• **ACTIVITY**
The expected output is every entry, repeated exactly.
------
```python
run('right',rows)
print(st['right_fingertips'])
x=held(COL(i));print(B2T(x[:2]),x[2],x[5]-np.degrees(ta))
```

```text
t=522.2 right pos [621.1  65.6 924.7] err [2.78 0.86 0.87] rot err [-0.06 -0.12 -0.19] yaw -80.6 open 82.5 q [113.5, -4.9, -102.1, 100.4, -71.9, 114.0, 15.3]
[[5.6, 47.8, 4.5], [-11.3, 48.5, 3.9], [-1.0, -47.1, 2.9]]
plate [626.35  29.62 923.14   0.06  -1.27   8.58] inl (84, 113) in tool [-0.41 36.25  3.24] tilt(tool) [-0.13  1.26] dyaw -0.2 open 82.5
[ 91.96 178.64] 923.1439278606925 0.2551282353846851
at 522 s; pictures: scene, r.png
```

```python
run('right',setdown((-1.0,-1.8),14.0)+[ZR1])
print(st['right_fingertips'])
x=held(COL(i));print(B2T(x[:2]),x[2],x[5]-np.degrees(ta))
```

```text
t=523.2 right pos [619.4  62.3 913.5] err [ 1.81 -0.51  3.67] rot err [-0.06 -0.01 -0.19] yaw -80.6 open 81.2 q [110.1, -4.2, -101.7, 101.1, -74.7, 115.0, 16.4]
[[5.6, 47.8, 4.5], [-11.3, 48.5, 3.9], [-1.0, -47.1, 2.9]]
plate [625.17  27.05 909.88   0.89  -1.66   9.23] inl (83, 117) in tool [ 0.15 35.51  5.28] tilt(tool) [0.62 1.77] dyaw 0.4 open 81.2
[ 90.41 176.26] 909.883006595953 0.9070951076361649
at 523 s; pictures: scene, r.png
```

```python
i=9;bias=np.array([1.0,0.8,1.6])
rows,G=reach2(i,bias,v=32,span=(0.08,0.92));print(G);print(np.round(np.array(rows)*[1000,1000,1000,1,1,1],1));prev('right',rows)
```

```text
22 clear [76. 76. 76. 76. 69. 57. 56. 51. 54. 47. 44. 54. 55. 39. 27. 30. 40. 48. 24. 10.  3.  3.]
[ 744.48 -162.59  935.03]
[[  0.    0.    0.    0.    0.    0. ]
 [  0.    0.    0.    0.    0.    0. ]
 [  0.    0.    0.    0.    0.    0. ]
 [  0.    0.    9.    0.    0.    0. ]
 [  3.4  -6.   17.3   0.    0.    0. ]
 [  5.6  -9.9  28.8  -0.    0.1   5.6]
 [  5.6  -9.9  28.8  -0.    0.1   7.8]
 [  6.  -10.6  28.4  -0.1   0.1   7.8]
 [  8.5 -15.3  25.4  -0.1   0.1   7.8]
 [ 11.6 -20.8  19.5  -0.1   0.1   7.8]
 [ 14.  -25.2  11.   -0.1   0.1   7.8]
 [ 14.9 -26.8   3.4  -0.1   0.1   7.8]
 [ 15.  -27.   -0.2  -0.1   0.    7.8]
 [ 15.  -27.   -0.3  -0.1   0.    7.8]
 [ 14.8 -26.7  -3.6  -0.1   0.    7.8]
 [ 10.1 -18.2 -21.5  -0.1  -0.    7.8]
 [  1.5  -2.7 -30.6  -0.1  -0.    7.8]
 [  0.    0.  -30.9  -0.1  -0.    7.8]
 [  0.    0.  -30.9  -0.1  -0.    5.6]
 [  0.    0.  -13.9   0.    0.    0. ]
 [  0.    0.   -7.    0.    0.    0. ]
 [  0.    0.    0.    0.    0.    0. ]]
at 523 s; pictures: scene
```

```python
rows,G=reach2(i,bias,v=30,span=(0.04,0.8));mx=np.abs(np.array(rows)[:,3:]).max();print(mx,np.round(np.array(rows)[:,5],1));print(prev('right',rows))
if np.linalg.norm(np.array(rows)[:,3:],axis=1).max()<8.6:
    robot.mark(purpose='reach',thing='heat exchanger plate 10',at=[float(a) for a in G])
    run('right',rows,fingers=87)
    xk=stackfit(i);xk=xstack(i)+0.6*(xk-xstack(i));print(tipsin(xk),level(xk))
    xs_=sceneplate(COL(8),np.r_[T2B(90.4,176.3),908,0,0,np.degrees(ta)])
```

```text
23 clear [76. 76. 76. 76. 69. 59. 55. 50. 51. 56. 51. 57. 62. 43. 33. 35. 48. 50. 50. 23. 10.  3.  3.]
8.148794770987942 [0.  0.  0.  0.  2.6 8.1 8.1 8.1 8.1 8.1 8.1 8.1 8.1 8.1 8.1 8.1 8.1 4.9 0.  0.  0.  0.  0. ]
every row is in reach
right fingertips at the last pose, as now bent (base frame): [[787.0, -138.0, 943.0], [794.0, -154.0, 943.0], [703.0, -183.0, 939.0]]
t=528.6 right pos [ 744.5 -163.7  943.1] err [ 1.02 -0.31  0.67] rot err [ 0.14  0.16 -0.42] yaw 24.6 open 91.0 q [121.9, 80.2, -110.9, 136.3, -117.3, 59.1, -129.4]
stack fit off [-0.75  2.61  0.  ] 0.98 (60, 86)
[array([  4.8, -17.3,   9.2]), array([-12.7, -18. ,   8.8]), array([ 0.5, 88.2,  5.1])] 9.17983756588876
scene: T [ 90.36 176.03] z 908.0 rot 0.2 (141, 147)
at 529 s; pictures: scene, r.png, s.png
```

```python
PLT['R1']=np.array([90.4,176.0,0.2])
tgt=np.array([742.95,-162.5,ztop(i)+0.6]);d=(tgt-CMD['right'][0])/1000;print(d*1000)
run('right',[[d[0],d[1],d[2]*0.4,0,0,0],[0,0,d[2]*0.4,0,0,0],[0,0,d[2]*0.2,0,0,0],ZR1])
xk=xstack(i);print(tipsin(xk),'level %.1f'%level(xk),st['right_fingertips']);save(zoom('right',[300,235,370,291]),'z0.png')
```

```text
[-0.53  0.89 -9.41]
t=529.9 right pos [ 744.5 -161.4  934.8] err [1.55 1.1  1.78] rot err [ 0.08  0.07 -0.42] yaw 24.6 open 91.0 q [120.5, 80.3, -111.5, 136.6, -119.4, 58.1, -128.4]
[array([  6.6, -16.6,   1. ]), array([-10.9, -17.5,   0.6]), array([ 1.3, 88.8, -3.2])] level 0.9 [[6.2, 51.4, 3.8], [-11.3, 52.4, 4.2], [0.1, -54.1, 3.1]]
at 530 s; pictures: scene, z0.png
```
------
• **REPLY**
```python
run('right',rows)
print(st['right_fingertips'])
x=held(COL(i));print(B2T(x[:2]),x[2],x[5]-np.degrees(ta))
```

```text
t=522.2 right pos [621.1  65.6 924.7] err [2.78 0.86 0.87] rot err [-0.06 -0.12 -0.19] yaw -80.6 open 82.5 q [113.5, -4.9, -102.1, 100.4, -71.9, 114.0, 15.3]
[[5.6, 47.8, 4.5], [-11.3, 48.5, 3.9], [-1.0, -47.1, 2.9]]
plate [626.35  29.62 923.14   0.06  -1.27   8.58] inl (84, 113) in tool [-0.41 36.25  3.24] tilt(tool) [-0.13  1.26] dyaw -0.2 open 82.5
[ 91.96 178.64] 923.1439278606925 0.2551282353846851
at 522 s; pictures: scene, r.png
```

```python
run('right',setdown((-1.0,-1.8),14.0)+[ZR1])
print(st['right_fingertips'])
x=held(COL(i));print(B2T(x[:2]),x[2],x[5]-np.degrees(ta))
```

```text
t=523.2 right pos [619.4  62.3 913.5] err [ 1.81 -0.51  3.67] rot err [-0.06 -0.01 -0.19] yaw -80.6 open 81.2 q [110.1, -4.2, -101.7, 101.1, -74.7, 115.0, 16.4]
[[5.6, 47.8, 4.5], [-11.3, 48.5, 3.9], [-1.0, -47.1, 2.9]]
plate [625.17  27.05 909.88   0.89  -1.66   9.23] inl (83, 117) in tool [ 0.15 35.51  5.28] tilt(tool) [0.62 1.77] dyaw 0.4 open 81.2
[ 90.41 176.26] 909.883006595953 0.9070951076361649
at 523 s; pictures: scene, r.png
```

```python
i=9;bias=np.array([1.0,0.8,1.6])
rows,G=reach2(i,bias,v=32,span=(0.08,0.92));print(G);print(np.round(np.array(rows)*[1000,1000,1000,1,1,1],1));prev('right',rows)
```

```text
22 clear [76. 76. 76. 76. 69. 57. 56. 51. 54. 47. 44. 54. 55. 39. 27. 30. 40. 48. 24. 10.  3.  3.]
[ 744.48 -162.59  935.03]
[[  0.    0.    0.    0.    0.    0. ]
 [  0.    0.    0.    0.    0.    0. ]
 [  0.    0.    0.    0.    0.    0. ]
 [  0.    0.    9.    0.    0.    0. ]
 [  3.4  -6.   17.3   0.    0.    0. ]
 [  5.6  -9.9  28.8  -0.    0.1   5.6]
 [  5.6  -9.9  28.8  -0.    0.1   7.8]
 [  6.  -10.6  28.4  -0.1   0.1   7.8]
 [  8.5 -15.3  25.4  -0.1   0.1   7.8]
 [ 11.6 -20.8  19.5  -0.1   0.1   7.8]
 [ 14.  -25.2  11.   -0.1   0.1   7.8]
 [ 14.9 -26.8   3.4  -0.1   0.1   7.8]
 [ 15.  -27.   -0.2  -0.1   0.    7.8]
 [ 15.  -27.   -0.3  -0.1   0.    7.8]
 [ 14.8 -26.7  -3.6  -0.1   0.    7.8]
 [ 10.1 -18.2 -21.5  -0.1  -0.    7.8]
 [  1.5  -2.7 -30.6  -0.1  -0.    7.8]
 [  0.    0.  -30.9  -0.1  -0.    7.8]
 [  0.    0.  -30.9  -0.1  -0.    5.6]
 [  0.    0.  -13.9   0.    0.    0. ]
 [  0.    0.   -7.    0.    0.    0. ]
 [  0.    0.    0.    0.    0.    0. ]]
at 523 s; pictures: scene
```

```python
rows,G=reach2(i,bias,v=30,span=(0.04,0.8));mx=np.abs(np.array(rows)[:,3:]).max();print(mx,np.round(np.array(rows)[:,5],1));print(prev('right',rows))
if np.linalg.norm(np.array(rows)[:,3:],axis=1).max()<8.6:
    robot.mark(purpose='reach',thing='heat exchanger plate 10',at=[float(a) for a in G])
    run('right',rows,fingers=87)
    xk=stackfit(i);xk=xstack(i)+0.6*(xk-xstack(i));print(tipsin(xk),level(xk))
    xs_=sceneplate(COL(8),np.r_[T2B(90.4,176.3),908,0,0,np.degrees(ta)])
```

```text
23 clear [76. 76. 76. 76. 69. 59. 55. 50. 51. 56. 51. 57. 62. 43. 33. 35. 48. 50. 50. 23. 10.  3.  3.]
8.148794770987942 [0.  0.  0.  0.  2.6 8.1 8.1 8.1 8.1 8.1 8.1 8.1 8.1 8.1 8.1 8.1 8.1 4.9 0.  0.  0.  0.  0. ]
every row is in reach
right fingertips at the last pose, as now bent (base frame): [[787.0, -138.0, 943.0], [794.0, -154.0, 943.0], [703.0, -183.0, 939.0]]
t=528.6 right pos [ 744.5 -163.7  943.1] err [ 1.02 -0.31  0.67] rot err [ 0.14  0.16 -0.42] yaw 24.6 open 91.0 q [121.9, 80.2, -110.9, 136.3, -117.3, 59.1, -129.4]
stack fit off [-0.75  2.61  0.  ] 0.98 (60, 86)
[array([  4.8, -17.3,   9.2]), array([-12.7, -18. ,   8.8]), array([ 0.5, 88.2,  5.1])] 9.17983756588876
scene: T [ 90.36 176.03] z 908.0 rot 0.2 (141, 147)
at 529 s; pictures: scene, r.png, s.png
```

```python
PLT['R1']=np.array([90.4,176.0,0.2])
tgt=np.array([742.95,-162.5,ztop(i)+0.6]);d=(tgt-CMD['right'][0])/1000;print(d*1000)
run('right',[[d[0],d[1],d[2]*0.4,0,0,0],[0,0,d[2]*0.4,0,0,0],[0,0,d[2]*0.2,0,0,0],ZR1])
xk=xstack(i);print(tipsin(xk),'level %.1f'%level(xk),st['right_fingertips']);save(zoom('right',[300,235,370,291]),'z0.png')
```

```text
[-0.53  0.89 -9.41]
t=529.9 right pos [ 744.5 -161.4  934.8] err [1.55 1.1  1.78] rot err [ 0.08  0.07 -0.42] yaw 24.6 open 91.0 q [120.5, 80.3, -111.5, 136.6, -119.4, 58.1, -128.4]
[array([  6.6, -16.6,   1. ]), array([-10.9, -17.5,   0.6]), array([ 1.3, 88.8, -3.2])] level 0.9 [[6.2, 51.4, 3.8], [-11.3, 52.4, 4.2], [0.1, -54.1, 3.1]]
at 530 s; pictures: scene, z0.png
```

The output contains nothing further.